In the last decade, perhaps no American metal band, and certainly no American death(core) metal band has worked harder or more consistently than Whitechapel, who seems to constantly be embarked on some tour or another every week. Their live show, to their credit, is tireless, always bringing the same energy, same passion, same assault every night on the stage. Somewhere in there, the band finds time to release records.
Every time I see another Whitechapel record, there’s a pervasive thought that this is the one, that the band has finally produced an album that is cohesive and addictive and powerful. These are the things that Whitechapel has long been capable of, but the delivery has always missed the bullseye by at least a little, seemingly concentrating on the third of those qualities and less so on the other two. Each album seems to see the band get a little closer to breaking through, but they’ve yet to get there. Hope springs eternal however, and so here we go again with “Mark of the Blade.”
Cutting directly to the heart of the matter, the story for this new record is different, but only in that it is a new permutation of the complication listed above. The power is intact, but it is also pervasive, exploding out of every pore of every track of the record, including in places where the band might have been better served by a change of pace. This hardly comes as a surprise, and fans will cry ‘well, what did you expect?’ and there’s legitimacy to that, but Whitechapel still possesses the talent to be more than this.
Listen to the middle section of “Elitist Ones.” That break in the middle where the rhythm slows and the harsh sounds fade away? That could have been the start of a truly captivating bridge, but instead, the pedal instantly goes back down to the metal and we’re thrashing about death throes again. Capable for what it is, but an opportunity missed, surely.
Same goes for “Bring Me Home” the album’s requisite ‘slow’ song. The softer vocals here are an unexpected change of pace, which makes one practically beg for a full-sail exploration of where this strait may lead, but it’s not to be, as the band, almost out of a sense of obligation, slams back into a concussion of a chorus, leaving the listener wondering what could have been.

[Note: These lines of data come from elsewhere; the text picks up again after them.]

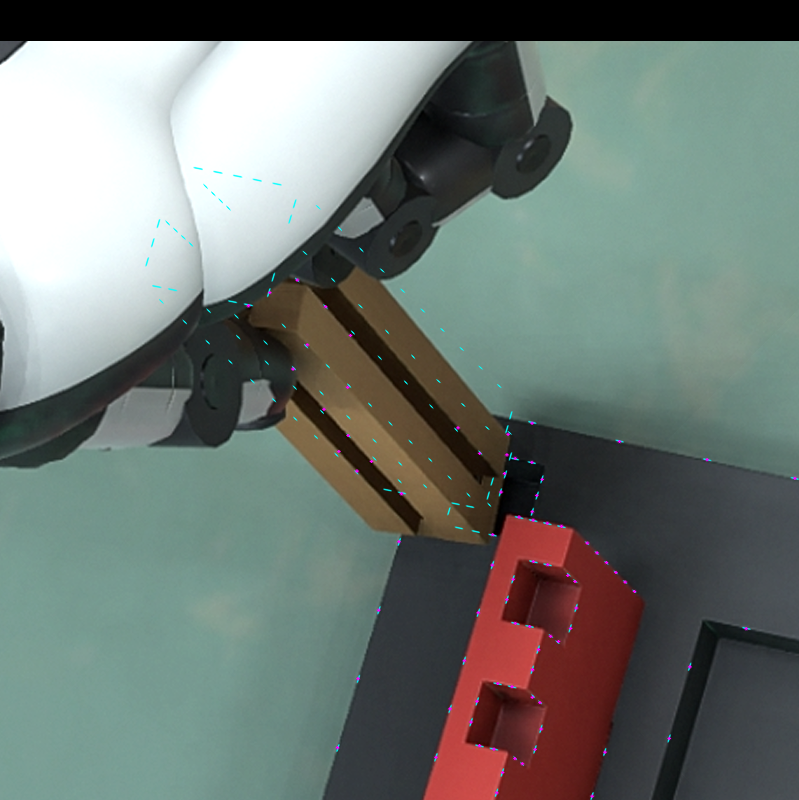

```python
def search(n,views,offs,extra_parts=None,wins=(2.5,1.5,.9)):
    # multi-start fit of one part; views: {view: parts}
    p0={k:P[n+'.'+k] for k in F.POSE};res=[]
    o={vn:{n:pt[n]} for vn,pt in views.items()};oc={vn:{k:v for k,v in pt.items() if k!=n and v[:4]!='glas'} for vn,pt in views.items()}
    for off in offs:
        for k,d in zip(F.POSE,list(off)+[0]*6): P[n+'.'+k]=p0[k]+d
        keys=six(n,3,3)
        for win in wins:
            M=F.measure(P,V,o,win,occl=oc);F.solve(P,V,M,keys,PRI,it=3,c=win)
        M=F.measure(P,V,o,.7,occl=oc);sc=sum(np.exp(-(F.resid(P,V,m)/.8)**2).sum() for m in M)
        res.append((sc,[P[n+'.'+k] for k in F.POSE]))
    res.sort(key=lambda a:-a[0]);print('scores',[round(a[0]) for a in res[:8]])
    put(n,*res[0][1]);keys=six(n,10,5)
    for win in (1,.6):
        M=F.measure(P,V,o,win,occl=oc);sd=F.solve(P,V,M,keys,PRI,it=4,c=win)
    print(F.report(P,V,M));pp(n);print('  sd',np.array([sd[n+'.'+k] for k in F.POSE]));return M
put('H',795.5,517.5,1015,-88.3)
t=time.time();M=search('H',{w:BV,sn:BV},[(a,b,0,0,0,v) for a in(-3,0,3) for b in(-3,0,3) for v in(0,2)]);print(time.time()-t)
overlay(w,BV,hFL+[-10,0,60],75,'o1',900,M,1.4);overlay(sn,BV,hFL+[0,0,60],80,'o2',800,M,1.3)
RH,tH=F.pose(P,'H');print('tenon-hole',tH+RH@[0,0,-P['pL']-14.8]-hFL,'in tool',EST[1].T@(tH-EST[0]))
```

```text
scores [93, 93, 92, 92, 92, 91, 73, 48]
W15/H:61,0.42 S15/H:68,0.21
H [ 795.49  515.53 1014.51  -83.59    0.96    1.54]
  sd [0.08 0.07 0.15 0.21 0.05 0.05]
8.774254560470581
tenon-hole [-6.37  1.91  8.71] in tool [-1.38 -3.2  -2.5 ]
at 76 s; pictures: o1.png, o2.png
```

Part of the complication with “Mark of the Blade” is that the signal-to-noise ratio is very much askew, washing the audience over and over again with distorted noise and pugilistic beats, relentless in repetition. The guitar intro and subsequent riff of “Venomous” shows the promise of some artistic riffing, but is completely buried within the mix, lost in the noise of the smashing and banging.

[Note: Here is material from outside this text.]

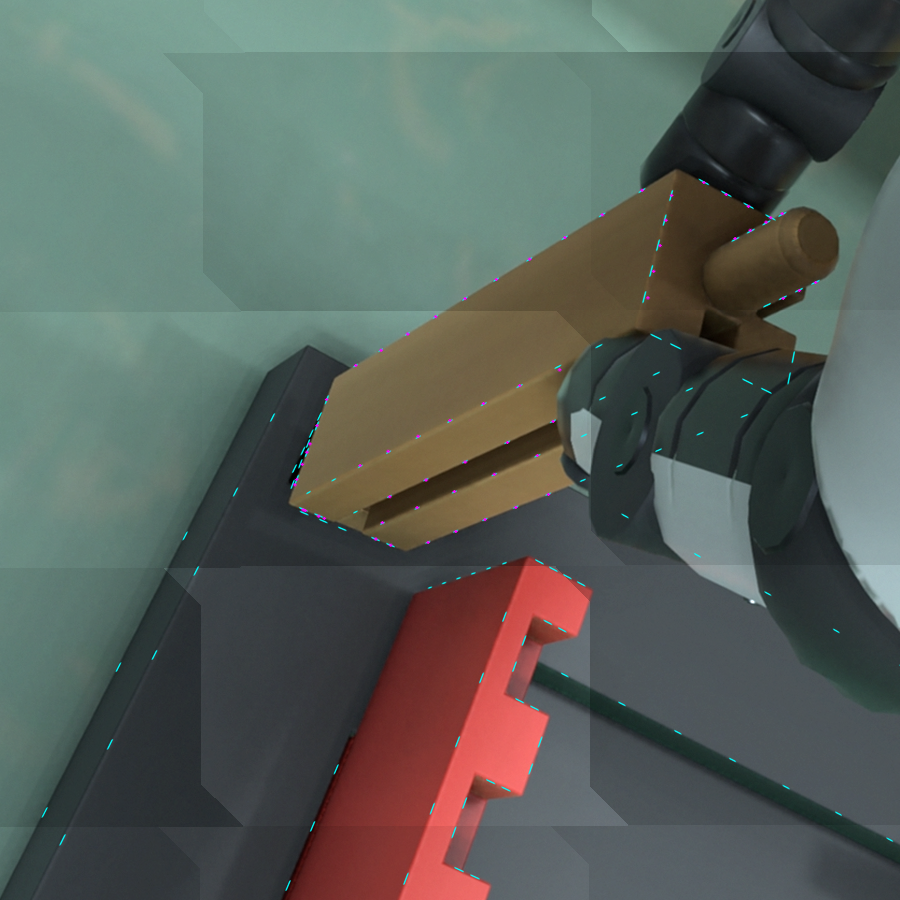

Now, the bright side – if the listener is looking for death metal and/or death core in the usual sense, than this new record has everything you would want to hear. Much in the pattern of Whitechapel’s history, this album sticks to the formula, executing all the tenets of their chosen idiom with flawless precision. It’s heavy, it’s got riffs, it’s angry, it’s making a point and taking on social commentary, even going so far as to call out those with ‘elitist’ metal tastes. So those checkmarks are all clicked off and present. “A Killing Industry” is probably the record’s best moment, calling to mind those best days of death metal in the Napalm Death school, a combination of threatening guitars and volatile vocals that run way past the margins.
Still, the promise of Whitechapel seems to as yet remain unattained, dancing again just over the horizon, just far enough out of reach to be frustrating. The moments of careful pacing on “__” represent another piece of the puzzle falling into place, so the progress is there, even if the promise is still slightly unfulfilled.